Lexicon#
The definition of technical terms sometime fluctuates in deep-learning. In this lexicon we adopt definition that fit the CSBDeep and N2V libraries.
Activation function
Non-linear function applied to the result of a neuron's calculation. See these examples
Back-propagation
Back-propagation is the algorithm used to updated the weights of a network according to its output, usually using a loss function.
Batch size
Number of images, named patches, that the network sees at each training step.
Model
The neural network, consisting of a set of layers, each with various number of neurons, and the connections between these nodes. The neural network is capable of performing calculations by inputing an image (pixel values) in its input layer, propagating the values through its layers and outputting a prediction. Each neuron of a layer performs a simple calculation, that is then aggregated for the whole layer and passed to the next layer.
GPU
Graphical Processing Unit, which allows performing a large number of small computations in parallel. GPUs allow accelerating the training and prediction of neural networks.
Ground-truth
"Reality" of what we want the network to output. For instance, if we want to perform denoising, the ground-truth are clean images where noise is minimal, as opposed to the inputs which should be noisy images.
Layer
A set of neurons working in parallel.
Learning rate
Parameter regulating the magnitude of the weights update.
Loss function
Function aimed at judging "how good" the network performs by comparing the prediction output to a "ground-truth" value. Throughout training, we visualise the loss function on both the training and validation sets in order to assess how well the training is going.
Neuron
A unit in the neural network. A neuron performs a simple calculation on inputs, usually by multiplying inputs by weights, adding an offset (bias) and applying a non-linear function (activation function) to the sum.

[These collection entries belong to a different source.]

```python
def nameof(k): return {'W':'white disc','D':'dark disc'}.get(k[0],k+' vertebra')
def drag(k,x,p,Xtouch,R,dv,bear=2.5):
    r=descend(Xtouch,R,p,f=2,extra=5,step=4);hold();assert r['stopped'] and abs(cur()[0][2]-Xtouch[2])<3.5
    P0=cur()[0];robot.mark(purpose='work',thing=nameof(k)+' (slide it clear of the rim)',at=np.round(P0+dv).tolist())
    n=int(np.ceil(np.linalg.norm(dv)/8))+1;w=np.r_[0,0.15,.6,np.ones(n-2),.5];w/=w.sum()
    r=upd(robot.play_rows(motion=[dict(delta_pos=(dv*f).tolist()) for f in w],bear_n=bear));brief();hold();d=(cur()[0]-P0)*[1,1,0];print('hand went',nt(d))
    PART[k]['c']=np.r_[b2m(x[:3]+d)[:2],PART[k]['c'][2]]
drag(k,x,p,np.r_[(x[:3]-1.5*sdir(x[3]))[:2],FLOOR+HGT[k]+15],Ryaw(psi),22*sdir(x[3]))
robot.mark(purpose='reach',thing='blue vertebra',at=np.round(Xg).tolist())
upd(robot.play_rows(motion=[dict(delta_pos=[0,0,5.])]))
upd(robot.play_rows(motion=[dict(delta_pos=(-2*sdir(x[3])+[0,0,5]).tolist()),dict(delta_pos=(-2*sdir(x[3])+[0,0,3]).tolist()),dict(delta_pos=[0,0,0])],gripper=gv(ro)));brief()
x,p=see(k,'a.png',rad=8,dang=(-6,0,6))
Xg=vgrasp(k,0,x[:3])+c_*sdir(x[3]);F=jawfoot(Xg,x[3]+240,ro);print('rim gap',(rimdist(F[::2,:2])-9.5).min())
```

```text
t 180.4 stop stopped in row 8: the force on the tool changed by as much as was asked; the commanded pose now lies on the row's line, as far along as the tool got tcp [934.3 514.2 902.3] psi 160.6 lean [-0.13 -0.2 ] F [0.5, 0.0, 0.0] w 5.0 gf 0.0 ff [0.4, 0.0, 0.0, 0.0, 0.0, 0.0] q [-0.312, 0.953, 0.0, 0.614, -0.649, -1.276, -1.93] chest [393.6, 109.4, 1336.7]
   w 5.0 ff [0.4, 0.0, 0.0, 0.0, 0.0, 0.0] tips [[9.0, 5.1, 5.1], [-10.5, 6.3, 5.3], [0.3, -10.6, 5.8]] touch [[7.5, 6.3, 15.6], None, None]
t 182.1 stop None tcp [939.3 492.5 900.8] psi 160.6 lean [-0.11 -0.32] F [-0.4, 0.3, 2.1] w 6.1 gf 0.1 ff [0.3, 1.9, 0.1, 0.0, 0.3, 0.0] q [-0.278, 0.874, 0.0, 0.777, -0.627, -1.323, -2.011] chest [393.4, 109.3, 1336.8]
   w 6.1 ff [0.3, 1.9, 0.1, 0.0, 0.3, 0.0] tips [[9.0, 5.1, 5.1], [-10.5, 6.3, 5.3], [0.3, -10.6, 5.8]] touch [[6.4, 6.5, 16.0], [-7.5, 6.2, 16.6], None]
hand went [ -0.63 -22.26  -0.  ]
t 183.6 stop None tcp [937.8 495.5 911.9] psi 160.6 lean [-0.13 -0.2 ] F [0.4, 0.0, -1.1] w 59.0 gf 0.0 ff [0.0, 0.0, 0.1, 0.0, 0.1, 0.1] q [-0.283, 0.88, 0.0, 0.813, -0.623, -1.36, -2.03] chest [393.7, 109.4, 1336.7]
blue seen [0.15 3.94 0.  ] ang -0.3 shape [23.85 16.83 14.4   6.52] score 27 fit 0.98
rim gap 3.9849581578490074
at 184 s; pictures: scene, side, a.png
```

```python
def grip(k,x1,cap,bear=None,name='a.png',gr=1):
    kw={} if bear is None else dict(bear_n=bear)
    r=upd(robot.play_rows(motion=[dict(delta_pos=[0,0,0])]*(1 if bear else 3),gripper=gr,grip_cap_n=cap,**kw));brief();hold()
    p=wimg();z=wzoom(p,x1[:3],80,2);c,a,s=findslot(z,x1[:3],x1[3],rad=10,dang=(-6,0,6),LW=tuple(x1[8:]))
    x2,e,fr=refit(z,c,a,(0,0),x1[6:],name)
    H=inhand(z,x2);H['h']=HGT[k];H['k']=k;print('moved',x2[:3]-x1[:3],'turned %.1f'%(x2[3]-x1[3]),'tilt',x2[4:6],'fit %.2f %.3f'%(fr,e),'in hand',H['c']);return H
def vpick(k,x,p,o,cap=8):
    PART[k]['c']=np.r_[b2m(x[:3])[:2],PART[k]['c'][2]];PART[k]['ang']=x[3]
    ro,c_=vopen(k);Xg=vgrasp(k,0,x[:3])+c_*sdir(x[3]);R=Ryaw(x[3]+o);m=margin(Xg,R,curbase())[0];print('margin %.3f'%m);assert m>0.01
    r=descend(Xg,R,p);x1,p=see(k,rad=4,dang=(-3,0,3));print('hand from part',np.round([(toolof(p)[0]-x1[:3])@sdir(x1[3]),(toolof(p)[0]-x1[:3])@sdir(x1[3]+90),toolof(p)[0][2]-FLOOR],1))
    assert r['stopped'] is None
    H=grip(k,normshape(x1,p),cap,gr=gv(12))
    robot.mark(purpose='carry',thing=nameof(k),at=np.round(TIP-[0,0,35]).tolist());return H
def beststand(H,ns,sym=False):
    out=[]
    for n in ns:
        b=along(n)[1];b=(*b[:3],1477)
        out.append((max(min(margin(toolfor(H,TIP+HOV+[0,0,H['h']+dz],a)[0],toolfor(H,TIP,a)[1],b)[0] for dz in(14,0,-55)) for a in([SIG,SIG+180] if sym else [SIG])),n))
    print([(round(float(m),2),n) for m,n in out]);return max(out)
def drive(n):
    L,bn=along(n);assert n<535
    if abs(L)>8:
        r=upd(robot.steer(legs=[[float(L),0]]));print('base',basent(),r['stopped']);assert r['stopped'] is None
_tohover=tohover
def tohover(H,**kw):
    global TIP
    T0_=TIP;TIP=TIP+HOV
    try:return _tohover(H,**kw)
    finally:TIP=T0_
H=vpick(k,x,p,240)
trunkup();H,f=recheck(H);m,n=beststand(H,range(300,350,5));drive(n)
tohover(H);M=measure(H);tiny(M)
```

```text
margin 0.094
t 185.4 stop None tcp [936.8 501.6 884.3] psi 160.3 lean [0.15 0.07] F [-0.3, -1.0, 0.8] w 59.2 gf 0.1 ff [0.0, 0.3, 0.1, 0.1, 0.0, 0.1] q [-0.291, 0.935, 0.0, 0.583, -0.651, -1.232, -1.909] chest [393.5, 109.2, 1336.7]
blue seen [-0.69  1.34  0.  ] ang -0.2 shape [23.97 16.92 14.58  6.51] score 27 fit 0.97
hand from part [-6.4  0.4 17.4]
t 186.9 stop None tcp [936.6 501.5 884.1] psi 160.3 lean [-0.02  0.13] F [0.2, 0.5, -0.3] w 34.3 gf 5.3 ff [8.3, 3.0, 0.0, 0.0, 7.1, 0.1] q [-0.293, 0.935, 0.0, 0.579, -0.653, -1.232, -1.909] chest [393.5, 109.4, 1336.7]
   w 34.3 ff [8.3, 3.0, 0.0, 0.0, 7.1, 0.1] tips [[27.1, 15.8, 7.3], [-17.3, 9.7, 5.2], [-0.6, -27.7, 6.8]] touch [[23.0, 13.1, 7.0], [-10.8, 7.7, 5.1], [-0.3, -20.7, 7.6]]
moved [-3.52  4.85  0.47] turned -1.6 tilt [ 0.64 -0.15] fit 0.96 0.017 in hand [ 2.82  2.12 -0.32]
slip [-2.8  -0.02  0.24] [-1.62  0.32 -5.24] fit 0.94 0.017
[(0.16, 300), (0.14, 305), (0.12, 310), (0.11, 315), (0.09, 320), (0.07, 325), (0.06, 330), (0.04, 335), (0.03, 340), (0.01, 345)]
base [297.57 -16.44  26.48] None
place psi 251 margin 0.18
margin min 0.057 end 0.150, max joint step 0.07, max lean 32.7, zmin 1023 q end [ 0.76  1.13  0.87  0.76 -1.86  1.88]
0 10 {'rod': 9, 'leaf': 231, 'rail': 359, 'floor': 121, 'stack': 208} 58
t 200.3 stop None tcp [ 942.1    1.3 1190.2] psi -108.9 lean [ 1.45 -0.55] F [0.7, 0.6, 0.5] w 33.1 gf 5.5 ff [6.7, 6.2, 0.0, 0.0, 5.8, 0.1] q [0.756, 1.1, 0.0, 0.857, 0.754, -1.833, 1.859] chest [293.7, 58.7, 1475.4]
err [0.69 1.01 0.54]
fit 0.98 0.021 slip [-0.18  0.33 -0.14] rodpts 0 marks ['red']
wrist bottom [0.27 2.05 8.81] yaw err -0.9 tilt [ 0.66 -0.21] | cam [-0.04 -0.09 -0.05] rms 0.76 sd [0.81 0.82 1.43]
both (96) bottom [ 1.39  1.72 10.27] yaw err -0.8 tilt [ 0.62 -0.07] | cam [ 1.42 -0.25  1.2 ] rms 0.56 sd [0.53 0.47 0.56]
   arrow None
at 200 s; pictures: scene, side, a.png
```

Example: With input \(x_1\) and \(x_2\), a neuron would typically output:
\(out = f(x_1 * w_1 + x_2 * w_2 + b)\)
where \(f\) is an activation function.
Patch size
In order to "fit" in the GPU memory, which is often the limiting factor, images need to be all cropped. What the network is trained on is a number of patches, i.e. image crops. These patches are all the same size and are aggregated in batches. A single batch is presented to the network during a single step of each epoch.
Prediction
Output of the network.
Test set
A set of images that the network never saw during training. It is important for these images never to be added to the training or the validation set. The test set is used to assess the performances of the network on unseen data, that is to say how well it generalizes to similar images.
Training
Training a network is the act of changing the weights of the neural network until its performances do not increase anymore. During training, at each step, a subset of the training images is presented to the network, the loss is computed between the predictions and the "ground-truth". Then, gradients are built from the value of the loss, and the weights of the network are updated accordingly. At the end of each epoch, the loss is computed on the validation set for reference.
Training epoch
An ensemble of training steps. At the end of each epoch, the validation loss is computed.
Training set
Ensemble of images the network is trained on.
Training step
An iteration of learning.
UNet
A specific model architecture popular in bioimage analysis.
Validation set
Ensemble of images used to assess the performances of the network during training. The validation set is not used to train the network, only to assess that the training is going well.
Weights
The parameters of a Model that define all the neural network node calculations.